A importância do silenciamento de SMAD4 em adenocarcinomas pancreáticos ductais é apoiada pela ocorrência de tumores SMAD4-negativos biologicamente mais agressivos (Koliopanos et al., 2008). A inativação do gene SMAD4 é relativamente específica para câncer pancreático, embora ocorra com menor incidência em outros

cânceres, tais como câncer de cólon, mama e ovário ou carcinomas do trato biliar. As neoplasias pancreáticas não-ductais e a maioria das malignidades extra-pancreáticas não apresentam SMAD4 silenciado. Nessas condições, a inativação desse gene é um marcador diagnóstico auxiliar para câncer de pâncreas, incluindo suspeitas de metástases de um tumor pancreático primário oculto (Koorstra et al., 2008).

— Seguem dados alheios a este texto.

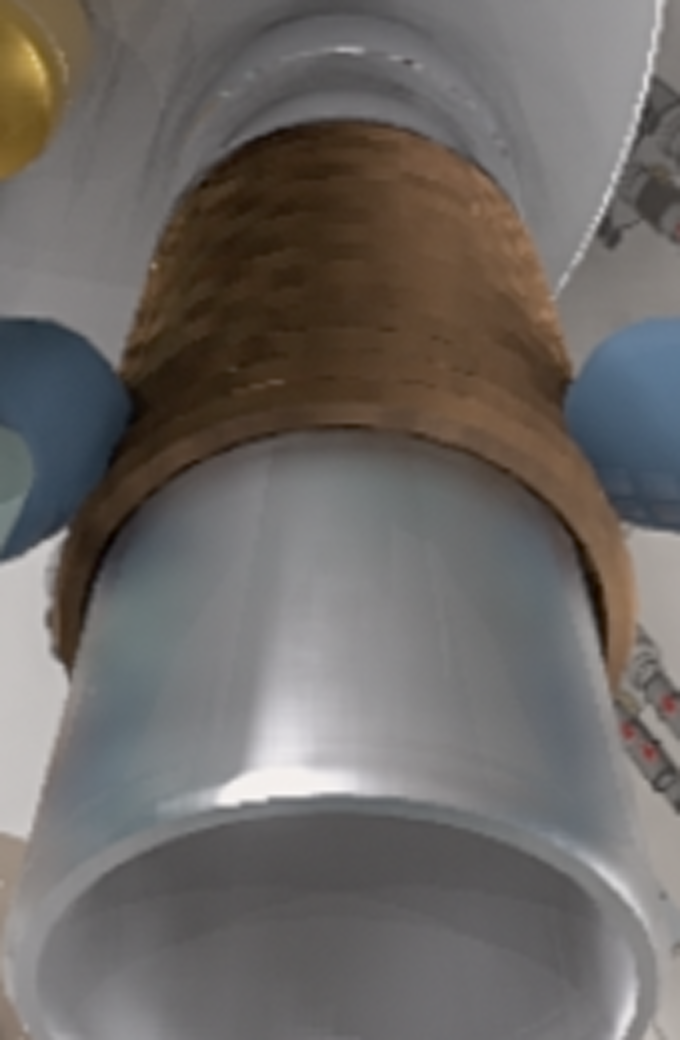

A inativação do gene supressor de tumor ppENK foi descrita em mais de 90% dos casos de adenocarcinoma pancreático como resultado de eventos epigenéticos, especificamente a metilação da região promotora (Ueki et al., 2001; Koliopanos et al., 2008).

Outros genes supressores tumorais foram relatados como inativados ou mutados em adenocarcinomas pancreáticos, entretanto, com menor freqüência. Entre eles, destaca-se o gene BRCA2, que encontra-se inativado em até 10% dos adenocarcinomas pancreáticos ductais (Goggins et al., 2000; Strimpakos et al., 2008; Koliopanos et al., 2008).